Abstract

This paper contributes to the emerging area of e-service strategy in the context of business-to-business (B2B) e-marketplaces, which we view as Internet-based service delivery systems that link sellers’ offerings to buyers. Although a myriad of new B2B e-marketplaces were launched over the past decade, a substantial number failed shortly after the peak of the NASDAQ in 2000. The bursting of the Internet bubble provides a setting for assessing salient, theory-based determinants of failure—and success.
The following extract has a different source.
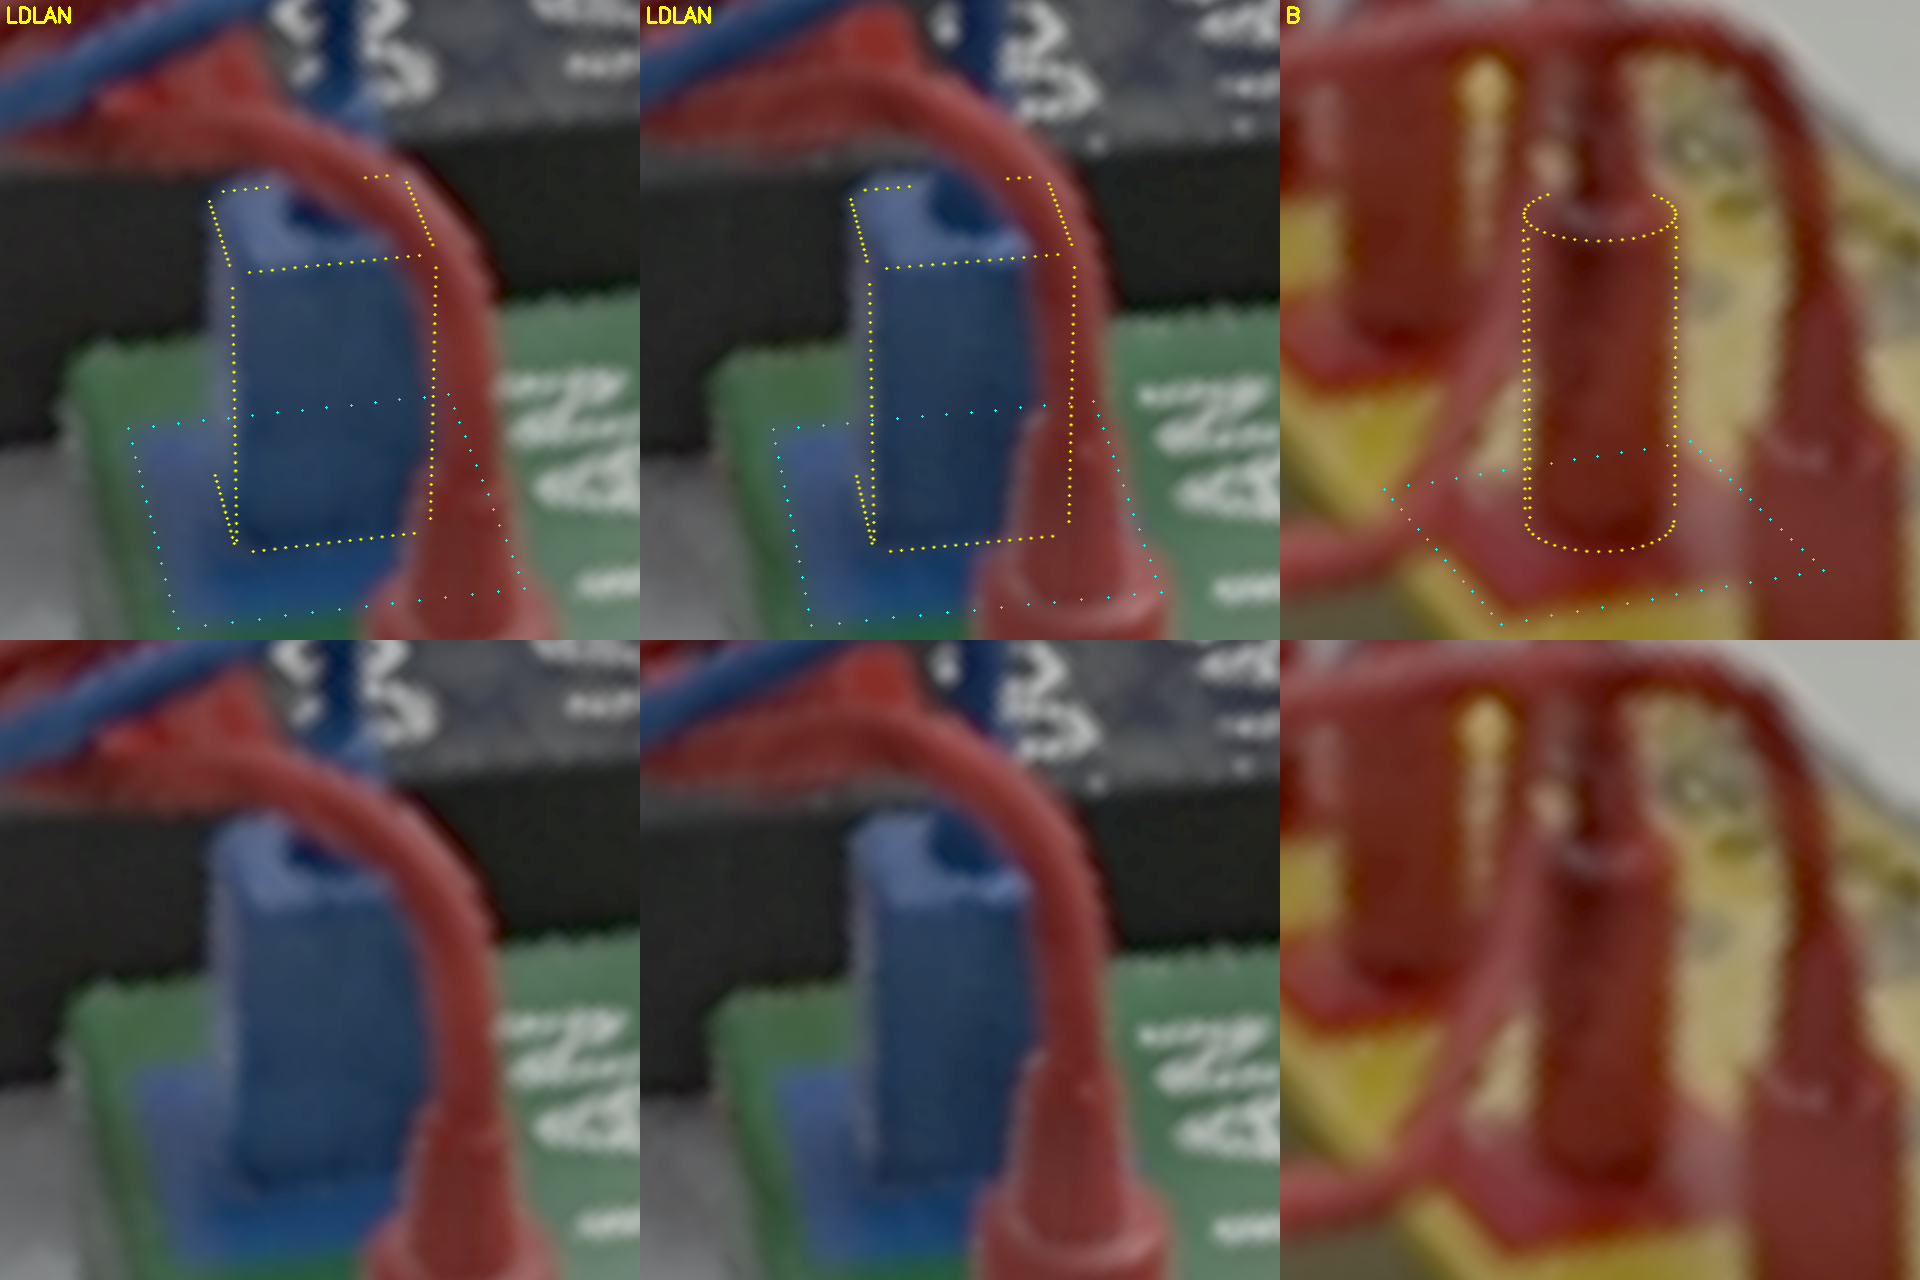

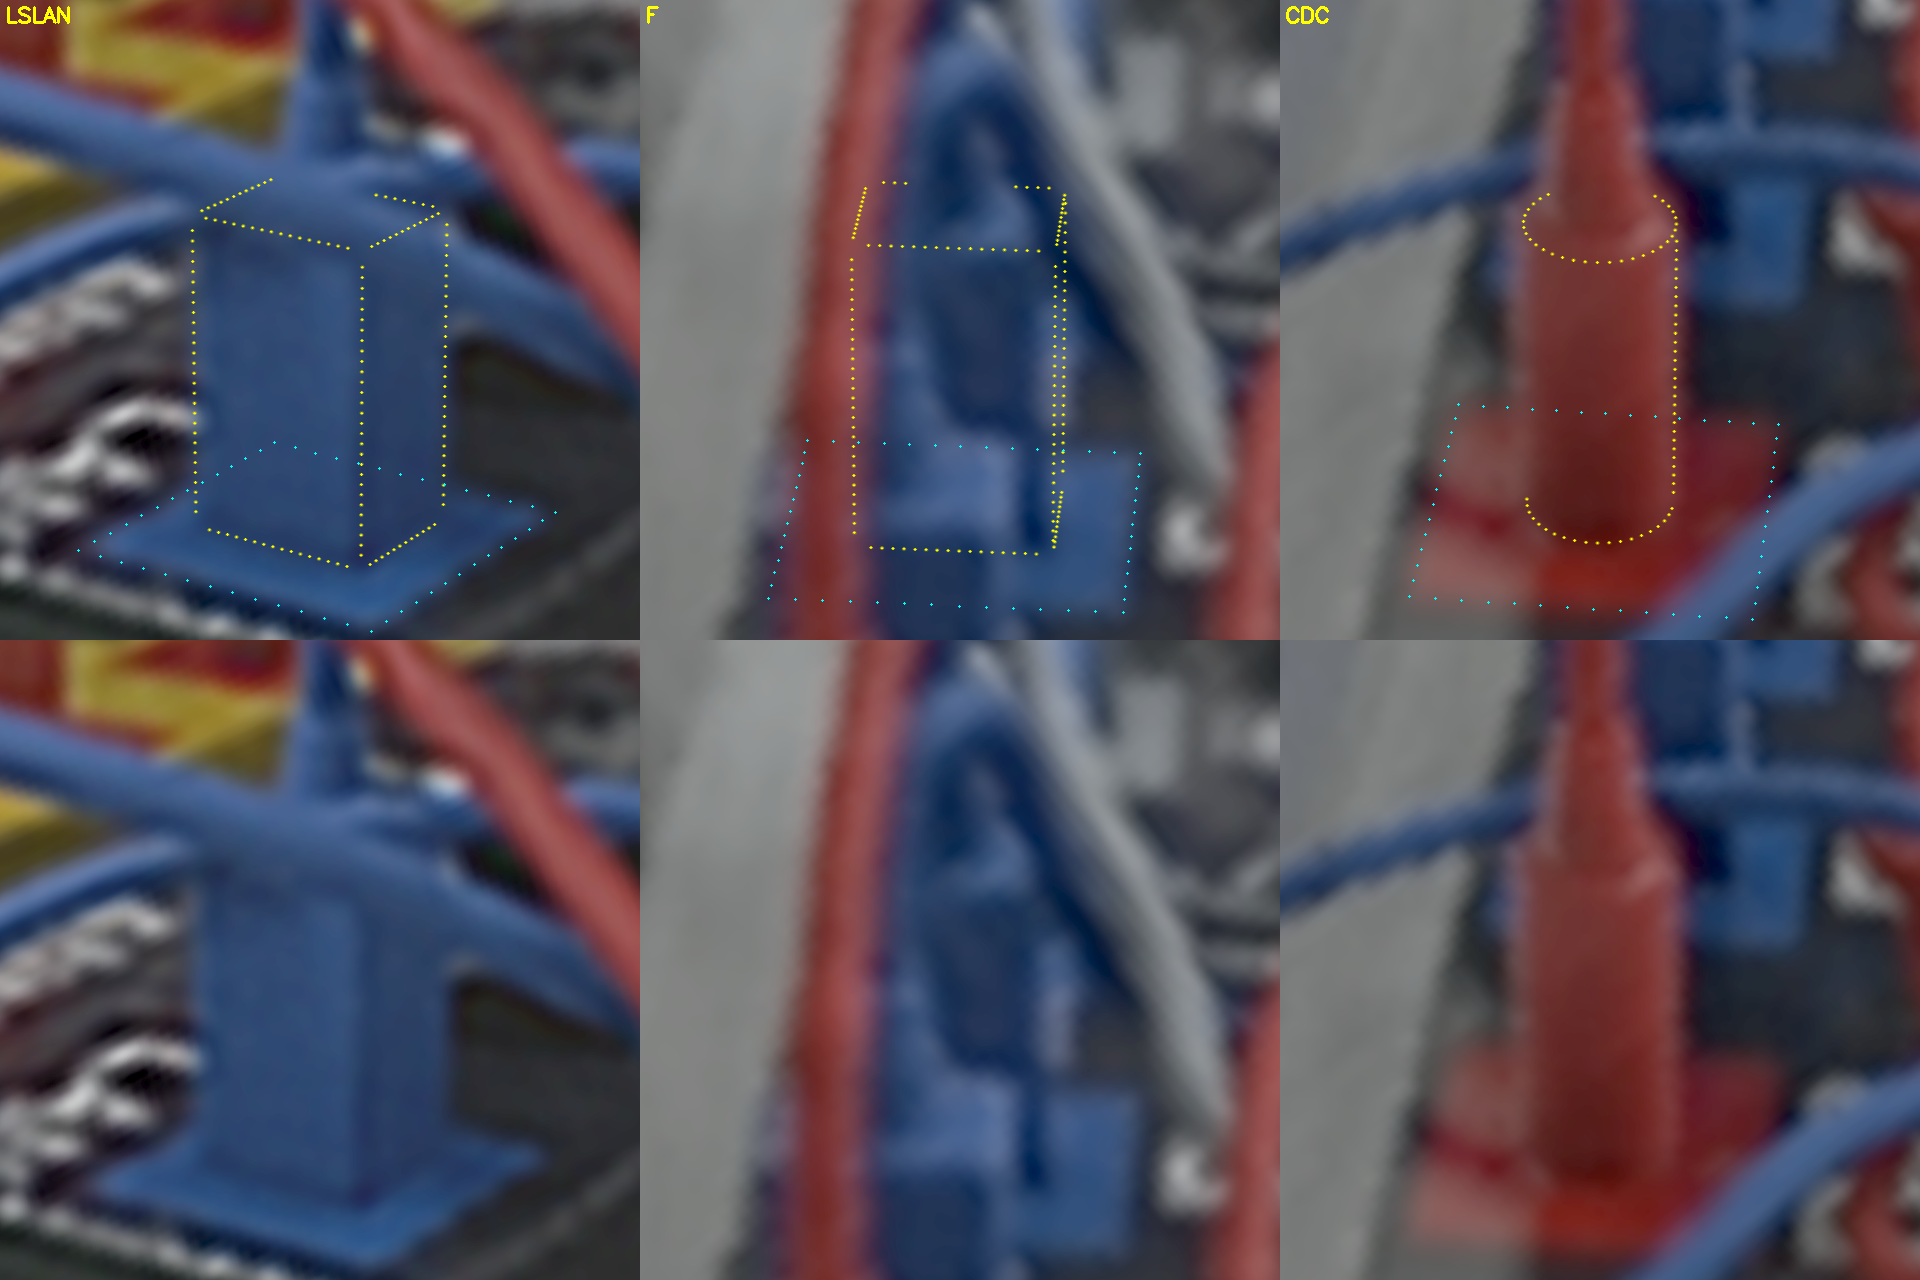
Accordingly, we apply a service operations strategy lens and complementary organizational theories to explain how three strategic factors—industrial sector characteristics, ownership structure, and functionality of service offering—may have influenced B2B e-marketplaces’ odds of survival after the bubble. We empirically test these factors using logistic regression analysis on a sample of 854 B2B e-marketplaces. Consistent with emerging e-services literature, our empirical results indicate that B2B e-marketplaces serving industrial sectors that are a better fit with the Internet service delivery systems—by high information dependence and low information tacitness—have the highest likelihood of success, as do e-marketplaces with service offerings that facilitate collaboration among multiple buyers and sellers. We also demonstrate the positive influence of consortium ownership structure on B2B e-marketplace survival, albeit not for first-mover consortia-backed e-marketplaces. Our findings contribute to the service operations strategy literature and provide direction for managers in the areas of e-service strategy and investment.